As shown in FIG. 6, after the first and second heat treatments as described above, a metal material is deposited on the entire surface including the contact hole 19, patterned, and etched to form an upper electrode of the impurity bonding layer 12 and the ferroelectric capacitor. Metal wiring 20 for electrically connecting 17 is formed.

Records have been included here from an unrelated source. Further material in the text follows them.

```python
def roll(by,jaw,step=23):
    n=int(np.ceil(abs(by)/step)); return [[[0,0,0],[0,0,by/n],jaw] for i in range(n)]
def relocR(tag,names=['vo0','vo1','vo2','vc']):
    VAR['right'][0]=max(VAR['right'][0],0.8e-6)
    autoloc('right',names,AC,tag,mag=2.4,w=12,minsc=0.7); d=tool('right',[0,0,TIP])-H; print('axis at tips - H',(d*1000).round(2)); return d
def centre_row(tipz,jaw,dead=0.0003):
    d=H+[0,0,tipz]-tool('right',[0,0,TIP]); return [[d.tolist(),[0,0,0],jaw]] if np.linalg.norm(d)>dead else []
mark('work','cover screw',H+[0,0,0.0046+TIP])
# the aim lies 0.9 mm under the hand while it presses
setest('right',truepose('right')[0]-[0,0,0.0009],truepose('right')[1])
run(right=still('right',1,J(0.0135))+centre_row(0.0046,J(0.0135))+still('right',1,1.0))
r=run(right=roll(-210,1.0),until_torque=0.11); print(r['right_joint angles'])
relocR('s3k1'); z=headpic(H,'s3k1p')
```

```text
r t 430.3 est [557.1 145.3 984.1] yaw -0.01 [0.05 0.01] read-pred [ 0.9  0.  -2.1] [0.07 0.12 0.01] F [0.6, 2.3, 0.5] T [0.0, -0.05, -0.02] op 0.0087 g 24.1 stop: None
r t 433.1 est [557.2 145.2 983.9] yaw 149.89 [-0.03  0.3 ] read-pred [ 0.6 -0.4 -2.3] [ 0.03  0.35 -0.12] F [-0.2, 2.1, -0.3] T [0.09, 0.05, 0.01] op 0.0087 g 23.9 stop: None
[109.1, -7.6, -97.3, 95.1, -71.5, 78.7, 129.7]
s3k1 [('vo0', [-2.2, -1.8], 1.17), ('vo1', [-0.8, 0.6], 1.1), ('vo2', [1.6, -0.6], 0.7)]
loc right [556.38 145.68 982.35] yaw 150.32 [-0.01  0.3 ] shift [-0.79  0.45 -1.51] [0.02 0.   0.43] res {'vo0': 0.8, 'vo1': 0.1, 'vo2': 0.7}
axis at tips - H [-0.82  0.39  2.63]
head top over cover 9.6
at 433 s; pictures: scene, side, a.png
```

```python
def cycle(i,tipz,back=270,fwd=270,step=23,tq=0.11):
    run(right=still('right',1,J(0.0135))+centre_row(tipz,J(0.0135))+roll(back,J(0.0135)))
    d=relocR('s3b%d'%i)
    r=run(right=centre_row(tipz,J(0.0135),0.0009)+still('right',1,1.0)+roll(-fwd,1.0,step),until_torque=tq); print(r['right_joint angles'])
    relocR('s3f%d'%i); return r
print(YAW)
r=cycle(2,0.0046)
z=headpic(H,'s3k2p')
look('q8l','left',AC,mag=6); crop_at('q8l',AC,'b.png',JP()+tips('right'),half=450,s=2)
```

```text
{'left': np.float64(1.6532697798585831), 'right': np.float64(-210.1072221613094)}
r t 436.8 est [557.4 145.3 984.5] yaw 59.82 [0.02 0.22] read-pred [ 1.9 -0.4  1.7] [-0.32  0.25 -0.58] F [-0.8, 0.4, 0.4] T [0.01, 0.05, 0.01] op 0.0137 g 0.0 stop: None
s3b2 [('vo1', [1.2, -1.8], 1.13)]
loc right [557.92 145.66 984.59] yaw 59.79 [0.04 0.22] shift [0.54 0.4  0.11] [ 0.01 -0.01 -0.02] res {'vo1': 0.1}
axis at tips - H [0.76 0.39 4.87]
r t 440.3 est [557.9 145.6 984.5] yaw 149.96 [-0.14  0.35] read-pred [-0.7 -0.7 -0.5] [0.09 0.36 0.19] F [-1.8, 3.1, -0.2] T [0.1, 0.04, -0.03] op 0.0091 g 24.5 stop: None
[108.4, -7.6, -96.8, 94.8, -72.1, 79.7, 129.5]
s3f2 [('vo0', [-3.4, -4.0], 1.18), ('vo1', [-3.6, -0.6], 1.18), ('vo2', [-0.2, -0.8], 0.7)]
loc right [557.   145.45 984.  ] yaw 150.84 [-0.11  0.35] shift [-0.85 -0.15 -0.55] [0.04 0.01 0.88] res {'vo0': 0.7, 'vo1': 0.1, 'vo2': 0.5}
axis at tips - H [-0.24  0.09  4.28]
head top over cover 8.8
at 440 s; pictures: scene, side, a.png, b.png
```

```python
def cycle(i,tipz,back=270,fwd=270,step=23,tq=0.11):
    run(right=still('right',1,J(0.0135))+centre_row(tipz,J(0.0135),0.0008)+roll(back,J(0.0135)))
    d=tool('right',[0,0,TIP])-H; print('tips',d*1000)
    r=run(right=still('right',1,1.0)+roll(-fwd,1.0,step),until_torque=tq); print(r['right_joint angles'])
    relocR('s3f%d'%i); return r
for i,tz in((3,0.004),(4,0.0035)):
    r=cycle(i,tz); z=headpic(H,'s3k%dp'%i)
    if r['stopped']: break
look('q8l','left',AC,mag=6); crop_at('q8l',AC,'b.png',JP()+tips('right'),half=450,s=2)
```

Thus, in the present invention, after the formation of the ferroelectric thin film to form a stable and dense SBT (SBTN) ferroelectric thin film, the rapid thermal treatment (RTA) process for nucleation and the heat treatment process for grain growth, in particular in the contact etching process In order to recover the plasma loss of the ferroelectric thin film generated, the first and second heat treatment processes are performed to form ferroelectric capacitors having excellent electrical characteristics.

Although the technical idea of the present invention has been described in detail according to the above preferred embodiment, it should be noted that the above-described embodiment is for the purpose of description and not of limitation. In addition, those skilled in the art will understand that various embodiments are possible within the scope of the technical idea of the present invention.

The method of manufacturing the SBT (SBTN) ferroelectric capacitor of the present invention as described above has the effect of improving the leakage current characteristics of the ferroelectric film by primary heat treatment in a high temperature oxygen atmosphere, secondary heat treatment in a low temperature reducing atmosphere.

Claims (4)

In the method of forming a ferroelectric capacitor, A first step of forming a first interlayer insulating film on the semiconductor substrate subjected to a predetermined process; Forming a ferroelectric capacitor including a lower electrode, a ferroelectric thin film, and an upper electrode on the first interlayer insulating film; A third step of forming a second interlayer insulating film on the entire surface including the upper electrode; A fourth step of selectively etching the second interlayer insulating film using plasma to form a contact hole for metal wiring exposing a predetermined surface of the upper electrode; A fifth heat treatment at a high temperature of 650 ° C. to 850 ° C. at an interface between the exposed upper electrode and the ferroelectric thin film so as to recover deterioration of the ferroelectric thin film due to the plasma; And A sixth step of performing a second heat treatment while reducing the heat treatment temperature to 400 ° C. to 500 ° C. to remove defects existing at the interface between the ferroelectric thin film and the upper electrode. Forming method of the ferroelectric capacitor, characterized in that comprises a. The method of claim 1, The fourth step, A method of forming a ferroelectric capacitor, characterized by using O ₂ , N ₂ O or a mixed gas of O ₂ and O ₃ . The method of claim 1, The fifth step, A method of forming a ferroelectric capacitor characterized by using N ₂ , Ar or a mixed gas of N ₂ and O ₂ . The method of claim 3, wherein The method of forming a ferroelectric capacitor, characterized in that the composition ratio of the O ₂ in the mixed gas of N ₂ and O ₂ is 1% to 10%.